Suggestopedia: The Theory and its Practical Implications

Lonny hated school with a passion… and went into education with a vengeance. Originally Canadian, Lonny runs exuberant language and teacher training seminars worldwide where he develops techniques to speed up learning by communicating directly with the unconscious mind. He has been at the core of Suggestopedia since 1978 and has written EFL curricula for audiences in America, Europe, the Middle East and China and worked there. Lonny’s ambition is to help create a new culture of communication where people inspire and nurture each other, thereby enabling humanity to transcend existing norms and lead more fulfilling lives.  www.lonnygold.com 

My encounter with Suggestopedia in 1977 was a momentous one. And it all began on an elevator. I had come to observe a Suggestopedic French class in a government training facility in Ottawa. The Canadian government was using the Suggestopedic method to teach French to English-speaking government employees. On the short ride from the ground floor up to the sixth floor I was able to witness two English-speaking civil servants from the western Prairie provinces having an argument in French. “I am a Louis XV dresser and my legs are much more beautiful than yours!” attacked the first man. “Yes,” replied the second, “but I am a Louis XIV four-poster bed and you can’t imagine what goes on, thanks to me, at night!” That did it. I hadn’t yet observed my first Suggestopedic class but I was already sold on the method!

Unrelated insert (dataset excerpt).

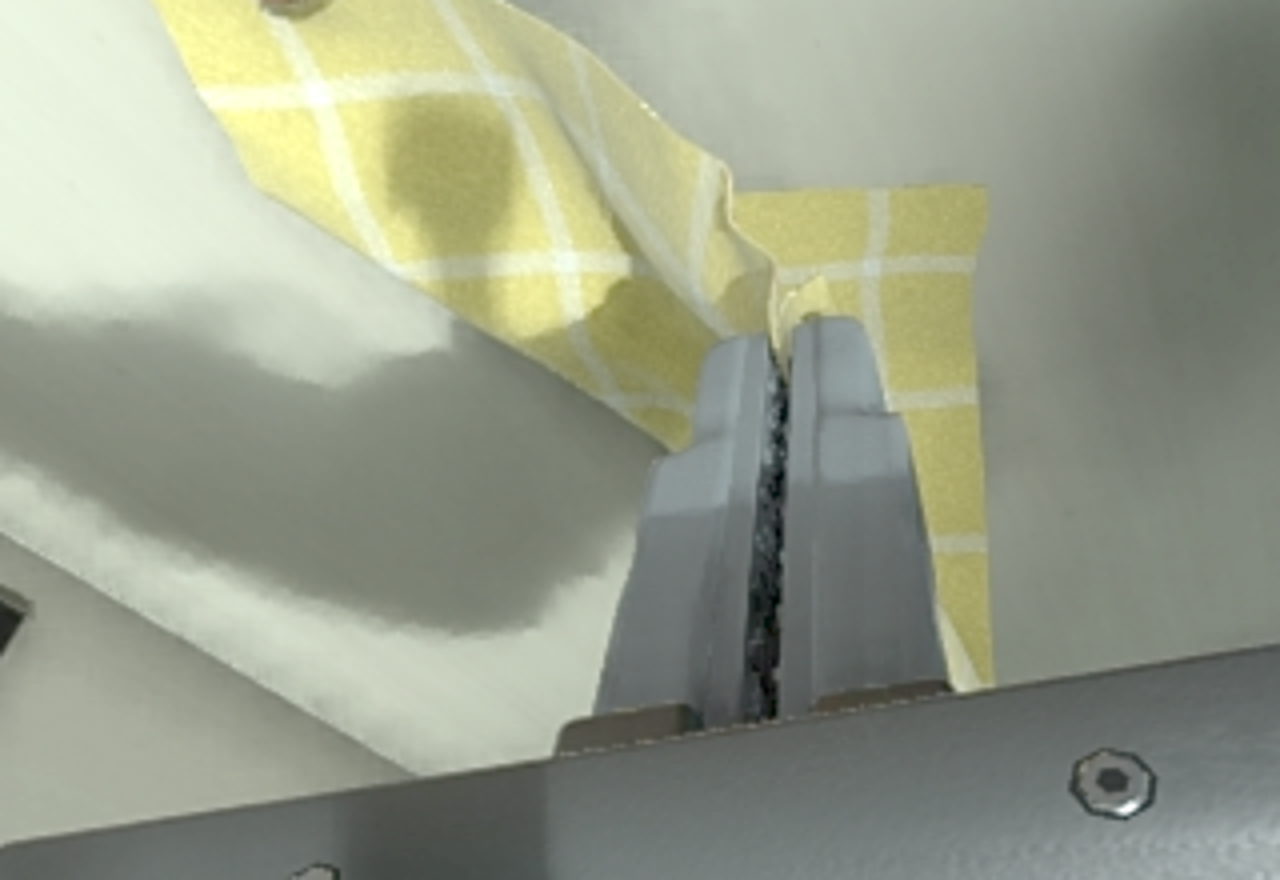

After my first hour and a half of classroom observation, my mind was in a state of excited turmoil. Eighteen different activities in ninety minutes and I hadn’t seen the time fly by. So many of the precepts of teaching I had taken as a given had been contravened and even violated and the penny suddenly dropped: I now had a clear understanding of why traditional teaching would never work for a large segment of the population.

 

What is it?

Suggestopedia was originally created by medical doctor and psychotherapist Dr. Georgi Lozanov. Based on his principles, a team of philologists, led by Aleko Novakov, created a methodology for foreign language teaching, wrote textbooks for this and ran Suggestopedic courses. The outcomes of the teaching process were reported to the Bulgarian government and a decision was made to launch a Scientific Research Centre of Suggestology in Sofia in 1966, which became the Scientific Research Institute of Suggestology in 1971. UNESCO recognized Suggestopedia as a superior teaching method in 1978.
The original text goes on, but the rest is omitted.